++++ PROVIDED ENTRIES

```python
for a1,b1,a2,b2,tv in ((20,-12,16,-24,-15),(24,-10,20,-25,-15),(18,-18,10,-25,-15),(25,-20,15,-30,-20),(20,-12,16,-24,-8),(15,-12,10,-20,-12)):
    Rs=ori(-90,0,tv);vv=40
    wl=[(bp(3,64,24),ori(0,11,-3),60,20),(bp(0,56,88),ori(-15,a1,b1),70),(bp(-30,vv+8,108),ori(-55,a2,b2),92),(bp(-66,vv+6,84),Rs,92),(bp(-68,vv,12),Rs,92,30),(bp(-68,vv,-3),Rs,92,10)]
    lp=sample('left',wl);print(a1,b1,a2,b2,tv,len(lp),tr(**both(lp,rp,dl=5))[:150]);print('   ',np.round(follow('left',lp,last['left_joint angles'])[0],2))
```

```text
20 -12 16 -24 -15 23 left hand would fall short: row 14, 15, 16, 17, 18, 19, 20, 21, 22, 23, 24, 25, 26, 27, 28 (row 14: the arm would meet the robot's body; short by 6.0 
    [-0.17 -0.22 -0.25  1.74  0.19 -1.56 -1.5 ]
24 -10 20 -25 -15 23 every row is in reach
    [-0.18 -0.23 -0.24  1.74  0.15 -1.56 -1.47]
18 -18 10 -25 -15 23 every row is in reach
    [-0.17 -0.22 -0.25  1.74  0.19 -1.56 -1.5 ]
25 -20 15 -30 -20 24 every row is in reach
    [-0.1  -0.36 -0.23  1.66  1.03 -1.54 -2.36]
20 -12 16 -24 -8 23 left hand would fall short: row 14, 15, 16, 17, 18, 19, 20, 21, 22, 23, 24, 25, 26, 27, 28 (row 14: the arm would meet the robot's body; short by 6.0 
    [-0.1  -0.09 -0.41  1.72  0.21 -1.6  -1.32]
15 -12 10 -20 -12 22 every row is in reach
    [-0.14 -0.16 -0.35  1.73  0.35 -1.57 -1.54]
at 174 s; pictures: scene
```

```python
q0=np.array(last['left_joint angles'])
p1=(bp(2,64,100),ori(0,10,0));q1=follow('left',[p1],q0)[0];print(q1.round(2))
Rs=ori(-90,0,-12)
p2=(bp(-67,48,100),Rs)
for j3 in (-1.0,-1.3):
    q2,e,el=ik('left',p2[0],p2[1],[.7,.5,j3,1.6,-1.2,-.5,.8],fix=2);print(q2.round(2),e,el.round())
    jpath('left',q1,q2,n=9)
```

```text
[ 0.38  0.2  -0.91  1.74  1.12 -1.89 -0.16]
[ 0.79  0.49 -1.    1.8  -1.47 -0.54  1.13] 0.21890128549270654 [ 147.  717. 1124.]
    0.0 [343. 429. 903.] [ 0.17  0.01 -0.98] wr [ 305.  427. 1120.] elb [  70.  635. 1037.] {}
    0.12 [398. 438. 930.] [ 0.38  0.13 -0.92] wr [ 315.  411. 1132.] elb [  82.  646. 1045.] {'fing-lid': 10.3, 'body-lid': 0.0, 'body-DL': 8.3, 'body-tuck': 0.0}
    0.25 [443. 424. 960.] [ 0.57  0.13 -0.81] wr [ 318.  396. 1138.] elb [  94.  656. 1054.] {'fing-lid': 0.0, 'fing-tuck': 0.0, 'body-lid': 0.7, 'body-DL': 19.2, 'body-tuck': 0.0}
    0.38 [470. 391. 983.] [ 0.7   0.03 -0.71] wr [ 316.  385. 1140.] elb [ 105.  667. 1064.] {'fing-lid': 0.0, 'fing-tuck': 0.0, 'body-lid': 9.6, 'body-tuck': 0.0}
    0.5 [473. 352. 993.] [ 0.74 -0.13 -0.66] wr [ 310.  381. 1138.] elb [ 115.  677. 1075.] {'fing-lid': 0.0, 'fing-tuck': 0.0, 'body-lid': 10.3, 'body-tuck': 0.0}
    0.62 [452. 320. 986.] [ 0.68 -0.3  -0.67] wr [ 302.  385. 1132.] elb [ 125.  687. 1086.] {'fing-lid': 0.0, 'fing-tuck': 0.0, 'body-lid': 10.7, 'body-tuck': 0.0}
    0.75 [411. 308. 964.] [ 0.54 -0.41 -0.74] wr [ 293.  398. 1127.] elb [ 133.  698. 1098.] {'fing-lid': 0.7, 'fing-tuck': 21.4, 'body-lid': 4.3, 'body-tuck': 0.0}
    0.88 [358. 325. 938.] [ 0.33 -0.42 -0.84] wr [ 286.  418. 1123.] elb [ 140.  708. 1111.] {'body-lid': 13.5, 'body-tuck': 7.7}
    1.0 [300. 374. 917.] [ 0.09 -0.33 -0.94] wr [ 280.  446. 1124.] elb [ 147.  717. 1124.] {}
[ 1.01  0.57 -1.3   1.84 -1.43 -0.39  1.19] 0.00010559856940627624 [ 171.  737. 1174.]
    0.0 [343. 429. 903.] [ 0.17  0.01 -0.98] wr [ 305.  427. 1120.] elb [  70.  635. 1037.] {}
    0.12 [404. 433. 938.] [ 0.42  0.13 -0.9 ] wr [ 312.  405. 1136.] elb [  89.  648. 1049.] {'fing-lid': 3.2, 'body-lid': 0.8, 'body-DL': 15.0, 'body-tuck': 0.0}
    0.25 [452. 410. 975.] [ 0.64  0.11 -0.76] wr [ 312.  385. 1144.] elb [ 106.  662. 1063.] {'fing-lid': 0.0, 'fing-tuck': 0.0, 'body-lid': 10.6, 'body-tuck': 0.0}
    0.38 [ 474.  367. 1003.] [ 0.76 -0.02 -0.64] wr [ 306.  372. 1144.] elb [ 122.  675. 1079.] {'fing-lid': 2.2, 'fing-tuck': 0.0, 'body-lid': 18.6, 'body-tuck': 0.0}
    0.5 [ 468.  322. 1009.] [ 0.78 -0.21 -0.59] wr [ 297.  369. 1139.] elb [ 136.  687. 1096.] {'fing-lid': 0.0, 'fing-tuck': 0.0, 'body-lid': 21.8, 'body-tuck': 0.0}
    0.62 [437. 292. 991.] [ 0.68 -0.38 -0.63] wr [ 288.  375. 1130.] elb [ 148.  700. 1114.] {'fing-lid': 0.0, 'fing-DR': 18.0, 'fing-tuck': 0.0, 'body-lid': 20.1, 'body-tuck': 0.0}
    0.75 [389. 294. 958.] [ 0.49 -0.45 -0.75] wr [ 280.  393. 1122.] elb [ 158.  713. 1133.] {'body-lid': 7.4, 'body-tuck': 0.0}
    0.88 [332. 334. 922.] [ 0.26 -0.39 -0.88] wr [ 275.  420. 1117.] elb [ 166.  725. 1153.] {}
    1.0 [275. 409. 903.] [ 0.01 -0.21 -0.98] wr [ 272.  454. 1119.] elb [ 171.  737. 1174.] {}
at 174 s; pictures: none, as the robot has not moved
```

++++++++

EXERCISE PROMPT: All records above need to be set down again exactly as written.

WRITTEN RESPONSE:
```python
for a1,b1,a2,b2,tv in ((20,-12,16,-24,-15),(24,-10,20,-25,-15),(18,-18,10,-25,-15),(25,-20,15,-30,-20),(20,-12,16,-24,-8),(15,-12,10,-20,-12)):
    Rs=ori(-90,0,tv);vv=40
    wl=[(bp(3,64,24),ori(0,11,-3),60,20),(bp(0,56,88),ori(-15,a1,b1),70),(bp(-30,vv+8,108),ori(-55,a2,b2),92),(bp(-66,vv+6,84),Rs,92),(bp(-68,vv,12),Rs,92,30),(bp(-68,vv,-3),Rs,92,10)]
    lp=sample('left',wl);print(a1,b1,a2,b2,tv,len(lp),tr(**both(lp,rp,dl=5))[:150]);print('   ',np.round(follow('left',lp,last['left_joint angles'])[0],2))
```

```text
20 -12 16 -24 -15 23 left hand would fall short: row 14, 15, 16, 17, 18, 19, 20, 21, 22, 23, 24, 25, 26, 27, 28 (row 14: the arm would meet the robot's body; short by 6.0 
    [-0.17 -0.22 -0.25  1.74  0.19 -1.56 -1.5 ]
24 -10 20 -25 -15 23 every row is in reach
    [-0.18 -0.23 -0.24  1.74  0.15 -1.56 -1.47]
18 -18 10 -25 -15 23 every row is in reach
    [-0.17 -0.22 -0.25  1.74  0.19 -1.56 -1.5 ]
25 -20 15 -30 -20 24 every row is in reach
    [-0.1  -0.36 -0.23  1.66  1.03 -1.54 -2.36]
20 -12 16 -24 -8 23 left hand would fall short: row 14, 15, 16, 17, 18, 19, 20, 21, 22, 23, 24, 25, 26, 27, 28 (row 14: the arm would meet the robot's body; short by 6.0 
    [-0.1  -0.09 -0.41  1.72  0.21 -1.6  -1.32]
15 -12 10 -20 -12 22 every row is in reach
    [-0.14 -0.16 -0.35  1.73  0.35 -1.57 -1.54]
at 174 s; pictures: scene
```

```python
q0=np.array(last['left_joint angles'])
p1=(bp(2,64,100),ori(0,10,0));q1=follow('left',[p1],q0)[0];print(q1.round(2))
Rs=ori(-90,0,-12)
p2=(bp(-67,48,100),Rs)
for j3 in (-1.0,-1.3):
    q2,e,el=ik('left',p2[0],p2[1],[.7,.5,j3,1.6,-1.2,-.5,.8],fix=2);print(q2.round(2),e,el.round())
    jpath('left',q1,q2,n=9)
```

```text
[ 0.38  0.2  -0.91  1.74  1.12 -1.89 -0.16]
[ 0.79  0.49 -1.    1.8  -1.47 -0.54  1.13] 0.21890128549270654 [ 147.  717. 1124.]
    0.0 [343. 429. 903.] [ 0.17  0.01 -0.98] wr [ 305.  427. 1120.] elb [  70.  635. 1037.] {}
    0.12 [398. 438. 930.] [ 0.38  0.13 -0.92] wr [ 315.  411. 1132.] elb [  82.  646. 1045.] {'fing-lid': 10.3, 'body-lid': 0.0, 'body-DL': 8.3, 'body-tuck': 0.0}
    0.25 [443. 424. 960.] [ 0.57  0.13 -0.81] wr [ 318.  396. 1138.] elb [  94.  656. 1054.] {'fing-lid': 0.0, 'fing-tuck': 0.0, 'body-lid': 0.7, 'body-DL': 19.2, 'body-tuck': 0.0}
    0.38 [470. 391. 983.] [ 0.7   0.03 -0.71] wr [ 316.  385. 1140.] elb [ 105.  667. 1064.] {'fing-lid': 0.0, 'fing-tuck': 0.0, 'body-lid': 9.6, 'body-tuck': 0.0}
    0.5 [473. 352. 993.] [ 0.74 -0.13 -0.66] wr [ 310.  381. 1138.] elb [ 115.  677. 1075.] {'fing-lid': 0.0, 'fing-tuck': 0.0, 'body-lid': 10.3, 'body-tuck': 0.0}
    0.62 [452. 320. 986.] [ 0.68 -0.3  -0.67] wr [ 302.  385. 1132.] elb [ 125.  687. 1086.] {'fing-lid': 0.0, 'fing-tuck': 0.0, 'body-lid': 10.7, 'body-tuck': 0.0}
    0.75 [411. 308. 964.] [ 0.54 -0.41 -0.74] wr [ 293.  398. 1127.] elb [ 133.  698. 1098.] {'fing-lid': 0.7, 'fing-tuck': 21.4, 'body-lid': 4.3, 'body-tuck': 0.0}
    0.88 [358. 325. 938.] [ 0.33 -0.42 -0.84] wr [ 286.  418. 1123.] elb [ 140.  708. 1111.] {'body-lid': 13.5, 'body-tuck': 7.7}
    1.0 [300. 374. 917.] [ 0.09 -0.33 -0.94] wr [ 280.  446. 1124.] elb [ 147.  717. 1124.] {}
[ 1.01  0.57 -1.3   1.84 -1.43 -0.39  1.19] 0.00010559856940627624 [ 171.  737. 1174.]
    0.0 [343. 429. 903.] [ 0.17  0.01 -0.98] wr [ 305.  427. 1120.] elb [  70.  635. 1037.] {}
    0.12 [404. 433. 938.] [ 0.42  0.13 -0.9 ] wr [ 312.  405. 1136.] elb [  89.  648. 1049.] {'fing-lid': 3.2, 'body-lid': 0.8, 'body-DL': 15.0, 'body-tuck': 0.0}
    0.25 [452. 410. 975.] [ 0.64  0.11 -0.76] wr [ 312.  385. 1144.] elb [ 106.  662. 1063.] {'fing-lid': 0.0, 'fing-tuck': 0.0, 'body-lid': 10.6, 'body-tuck': 0.0}
    0.38 [ 474.  367. 1003.] [ 0.76 -0.02 -0.64] wr [ 306.  372. 1144.] elb [ 122.  675. 1079.] {'fing-lid': 2.2, 'fing-tuck': 0.0, 'body-lid': 18.6, 'body-tuck': 0.0}
    0.5 [ 468.  322. 1009.] [ 0.78 -0.21 -0.59] wr [ 297.  369. 1139.] elb [ 136.  687. 1096.] {'fing-lid': 0.0, 'fing-tuck': 0.0, 'body-lid': 21.8, 'body-tuck': 0.0}
    0.62 [437. 292. 991.] [ 0.68 -0.38 -0.63] wr [ 288.  375. 1130.] elb [ 148.  700. 1114.] {'fing-lid': 0.0, 'fing-DR': 18.0, 'fing-tuck': 0.0, 'body-lid': 20.1, 'body-tuck': 0.0}
    0.75 [389. 294. 958.] [ 0.49 -0.45 -0.75] wr [ 280.  393. 1122.] elb [ 158.  713. 1133.] {'body-lid': 7.4, 'body-tuck': 0.0}
    0.88 [332. 334. 922.] [ 0.26 -0.39 -0.88] wr [ 275.  420. 1117.] elb [ 166.  725. 1153.] {}
    1.0 [275. 409. 903.] [ 0.01 -0.21 -0.98] wr [ 272.  454. 1119.] elb [ 171.  737. 1174.] {}
at 174 s; pictures: none, as the robot has not moved
```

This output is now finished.